There was nothing nasty in the lake, although it was bitterly cold after a cool, wet winter, and only the hardy went swimming - and then compared their hypothermic symptoms thereafter. I ventured in 3 times, for about 5 minutes apiece (after at least that long actually getting to the point of immersion - the cold bypassed the skin and went straight to the muscles, creating a deep, visceral cramp). The camp had several aluminium canoes, 17 footers, and a bit of a handful for an inexperienced canoeist, as I discovered fairly early on when I found myself in danger of being marooned on the far side of the lake (probably 1000 yards or so, really) because I couldn't keep the canoe turned into the wind to paddle back. I eventually solved that problem by towing it through the shallows to the closest point, climbing into the front, and just paddling doggedly across the lake, alternating counts of strokes and curses; I hope the boat was not a Baptist.

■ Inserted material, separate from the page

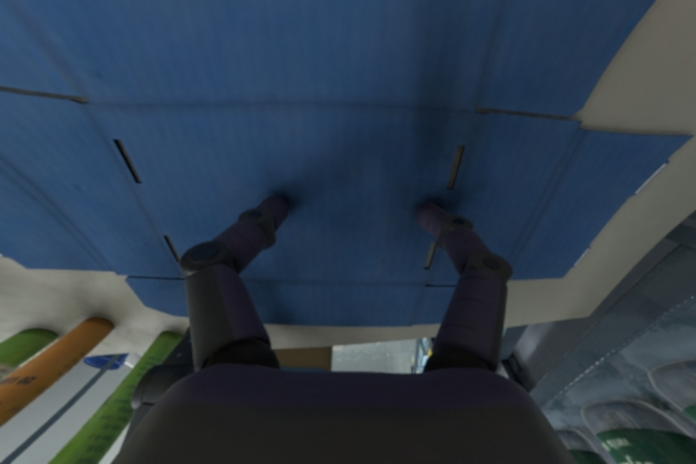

A few times I went out with other people, much easier. One of the colonists had also brought with her a very nice wooden kayak, made by her husband. She was not a morning person, was never seen before 10 am, so she let me take it out in the mornings. So one morning I found myself sitting on a lake as the morning mist cleared, listening to the echo of the loon's cry mapping out the lake around me.

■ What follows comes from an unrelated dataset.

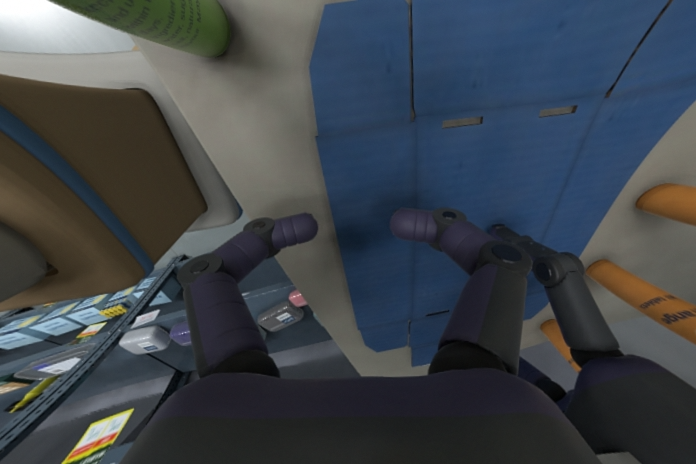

Work, oh yes, work. We had silent working hours from 9 am to 5 pm (with the exception of one hour for lunch) during which we were not only permitted but required to ignore each others' existence. Nothing better for a writer, for whom the threat of interruption can be crippling. Breaking deep concentration on a scene can be nearly painful. On the first day various people deployed themselves to various sunny spots with notebooks, but as the weather deteriorated, we tended to keep to our rooms. Meals were laid on, communal, in the lodge, breakfast at 8 am, lunch at 12, dinner at 6 pm; corn, chicken and macaroons (oh those macaroons) to die for. We ate at 2 large round tables, those of us who showed up for meals. Some people were seldom seen outside happy hour (5 pm, in the one cabin we were allowed to have alcohol in). Others, like myself, were never seen at happy hour. I think there were only 2 people from outside Saskatchewan, and many of the colonists had been coming to these retreats for years. I had no sense of having to break into a closed circle; I just found myself on the periphery of a large, loose network of people who house-sat for each other, minded each other's pets and knew each other's stories from colony to colony; given time, I too will work myself into the collective lore! I am already plotting to go back next year. Writers predominated. First week there was a painter and a photographer, and second week, 2 more painters arrived. The visual artists occupied a huge fabric walled studio that looked like the full-grown offspring of a tent and a quonset hut, being was large enough to have a garage-sized roll-up door in the end. Sides and wall were translucent and we were given to understand the light on fine days was like daylight - but no one was allowed in there except on the artists' say so. We had no internet, no phone, there was a TV in the retreat house but it was never turned on, and while the occasional newspaper floated through, it was usually 2 days old and local. Evenings, when not writing, those of us in the retreat worked on a communal jigsaw puzzle. We had done three and a half by the time I had to leave, 2 days early, to get back to do a presentation at work. Didn't finish the book; did start making progress again, which I am going to have to fight to maintain, since I spent most of this evening summarizing presentations from a conference I attended just before going to the colony.